To get through the ten-hour flight, I started reading the book of legends. Its cover showed a girl in white standing by a well, looking up at the moon. Once upon a time, beyond nine lands into the tenth . . .
The tale of the samodivi had them swimming in the black waters of a mountain lake—naked, innocent like children absorbed in the oblivion of games. After the bath, once they got dressed again, came the magic of their dance, the hypnotic swirl of the horo: a circle of intertwined arms and flashing feet whose beat sent shivers through the forest.
Never before had mortals seen the wonder of such beauty. And of those ill-fated ones who did, of those doomed roamers of the night who set brave foot upon the moon-soaked samodivi meadows, not one laid eyes upon the dawn again, not one reached home to tell a tale of lovelorn sorrow.
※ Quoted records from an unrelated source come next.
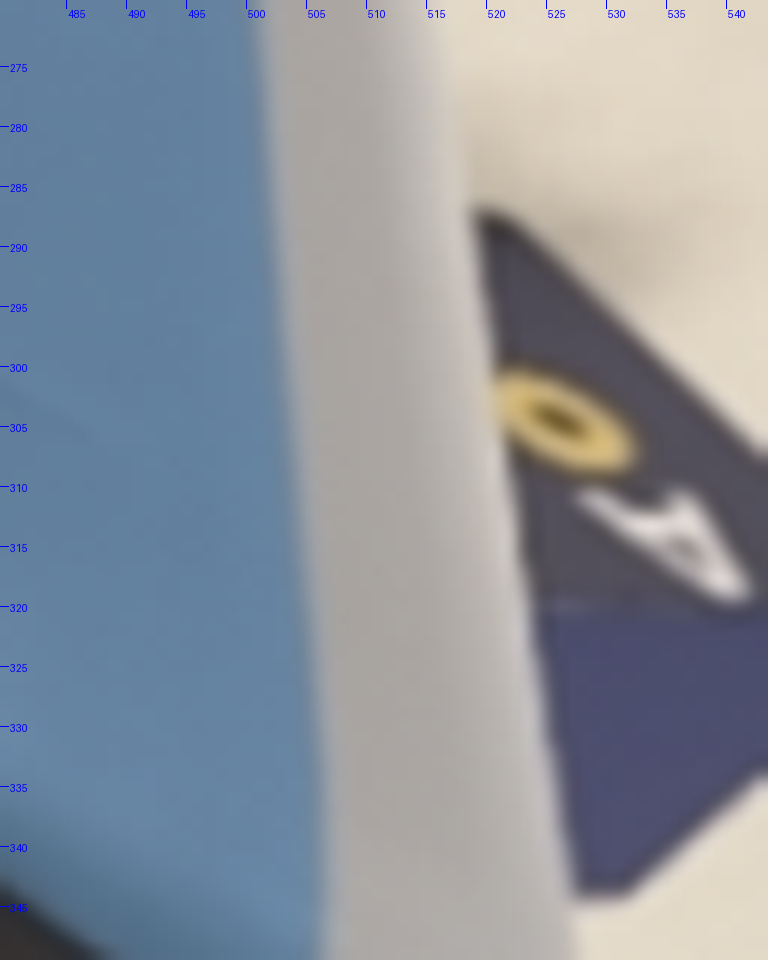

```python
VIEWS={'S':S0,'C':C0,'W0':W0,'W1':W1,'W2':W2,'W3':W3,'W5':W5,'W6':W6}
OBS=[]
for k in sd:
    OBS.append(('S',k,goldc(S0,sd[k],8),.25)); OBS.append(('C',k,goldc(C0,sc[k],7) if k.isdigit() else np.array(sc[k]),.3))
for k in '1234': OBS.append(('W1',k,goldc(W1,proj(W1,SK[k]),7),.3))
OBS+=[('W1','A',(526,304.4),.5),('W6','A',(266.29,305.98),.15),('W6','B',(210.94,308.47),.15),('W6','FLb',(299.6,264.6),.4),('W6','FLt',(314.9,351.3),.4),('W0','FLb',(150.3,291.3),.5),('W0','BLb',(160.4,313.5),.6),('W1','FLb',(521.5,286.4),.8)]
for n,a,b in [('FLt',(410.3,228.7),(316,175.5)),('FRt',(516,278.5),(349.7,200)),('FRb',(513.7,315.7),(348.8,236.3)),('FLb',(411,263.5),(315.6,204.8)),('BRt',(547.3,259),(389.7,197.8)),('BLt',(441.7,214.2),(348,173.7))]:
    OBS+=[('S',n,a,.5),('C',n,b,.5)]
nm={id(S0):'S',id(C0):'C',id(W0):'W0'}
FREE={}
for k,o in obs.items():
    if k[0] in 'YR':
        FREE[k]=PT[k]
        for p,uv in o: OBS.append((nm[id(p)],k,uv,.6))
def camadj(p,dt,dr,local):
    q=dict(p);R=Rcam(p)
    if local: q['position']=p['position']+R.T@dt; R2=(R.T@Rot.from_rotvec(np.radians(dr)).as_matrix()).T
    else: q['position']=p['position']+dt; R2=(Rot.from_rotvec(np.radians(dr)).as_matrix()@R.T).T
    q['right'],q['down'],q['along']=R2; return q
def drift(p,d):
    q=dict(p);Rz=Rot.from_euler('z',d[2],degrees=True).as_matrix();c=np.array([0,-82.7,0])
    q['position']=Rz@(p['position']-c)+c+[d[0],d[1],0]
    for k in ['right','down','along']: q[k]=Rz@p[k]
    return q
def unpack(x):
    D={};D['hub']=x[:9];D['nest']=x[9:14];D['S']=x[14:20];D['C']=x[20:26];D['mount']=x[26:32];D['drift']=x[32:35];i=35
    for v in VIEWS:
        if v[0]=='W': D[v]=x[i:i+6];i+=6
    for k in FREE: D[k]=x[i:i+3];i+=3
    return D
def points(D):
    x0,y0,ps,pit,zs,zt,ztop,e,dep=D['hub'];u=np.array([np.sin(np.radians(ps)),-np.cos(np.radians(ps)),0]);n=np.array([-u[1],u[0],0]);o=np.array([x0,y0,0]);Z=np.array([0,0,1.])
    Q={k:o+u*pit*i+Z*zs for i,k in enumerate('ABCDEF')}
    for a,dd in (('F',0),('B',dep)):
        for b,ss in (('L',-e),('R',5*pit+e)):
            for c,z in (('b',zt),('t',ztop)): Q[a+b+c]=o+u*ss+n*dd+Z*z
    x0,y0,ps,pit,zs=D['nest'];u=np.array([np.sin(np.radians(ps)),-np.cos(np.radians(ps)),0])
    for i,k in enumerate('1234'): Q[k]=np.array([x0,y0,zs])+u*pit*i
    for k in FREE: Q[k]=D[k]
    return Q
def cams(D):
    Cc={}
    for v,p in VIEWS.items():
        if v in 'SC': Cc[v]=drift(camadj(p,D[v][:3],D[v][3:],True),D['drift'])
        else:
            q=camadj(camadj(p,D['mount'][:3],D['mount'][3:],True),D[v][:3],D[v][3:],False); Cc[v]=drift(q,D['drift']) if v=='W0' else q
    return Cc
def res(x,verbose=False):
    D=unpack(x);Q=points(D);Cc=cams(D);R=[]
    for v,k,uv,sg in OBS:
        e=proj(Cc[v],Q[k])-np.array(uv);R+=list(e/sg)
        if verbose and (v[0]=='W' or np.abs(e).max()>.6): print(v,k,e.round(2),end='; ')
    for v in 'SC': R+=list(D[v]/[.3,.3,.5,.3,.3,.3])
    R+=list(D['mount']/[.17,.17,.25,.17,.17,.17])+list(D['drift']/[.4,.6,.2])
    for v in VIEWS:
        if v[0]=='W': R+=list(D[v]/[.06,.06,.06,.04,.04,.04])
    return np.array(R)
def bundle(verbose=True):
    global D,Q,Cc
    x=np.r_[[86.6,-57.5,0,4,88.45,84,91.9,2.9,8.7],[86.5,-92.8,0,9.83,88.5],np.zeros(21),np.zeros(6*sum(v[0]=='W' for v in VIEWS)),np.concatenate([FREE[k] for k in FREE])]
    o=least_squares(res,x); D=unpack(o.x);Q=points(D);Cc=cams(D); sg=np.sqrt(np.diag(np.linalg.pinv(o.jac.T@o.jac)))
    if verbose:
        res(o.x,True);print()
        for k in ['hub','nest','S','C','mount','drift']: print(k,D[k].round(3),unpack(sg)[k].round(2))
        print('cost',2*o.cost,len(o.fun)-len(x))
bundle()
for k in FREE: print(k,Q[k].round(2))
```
Now a vagabond would fold his knee under the dome of oak-green branches. Now a thief would claim the fallen oak leaves as pillow for the night. A merchant, having chased elusive trades all day, would tie his horse around the rigged oak bark. Or a monk, astray, would hum his prayers to the oak roots, touching cheek to earth as summons for the mystic lull of sleep. But it was just as well: an equal end was destined for them all. An end of threefold joy and tenfold horror . . .
“What’s the story with the samodivi, Dad?”
He had turned pale, the defeated pale of a man who has suffered quietly for a long time only to realize that a disease has been eating him from the start. “Why are you asking, Thea?”
I summed up what I had learned in Tsarevo, without mentioning my church visit.
“Old Stefana, still living in her loony world! She used to fill your sister’s head with folktales too, which is why we didn’t want you anywhere near her. But the son at least could have shown some common sense.”
“He only told me what he knew.”
“And you believed all this?”
“Why wouldn’t I?”
“Because people have nothing better to do. They get bored, and they let their sick imaginations wander.”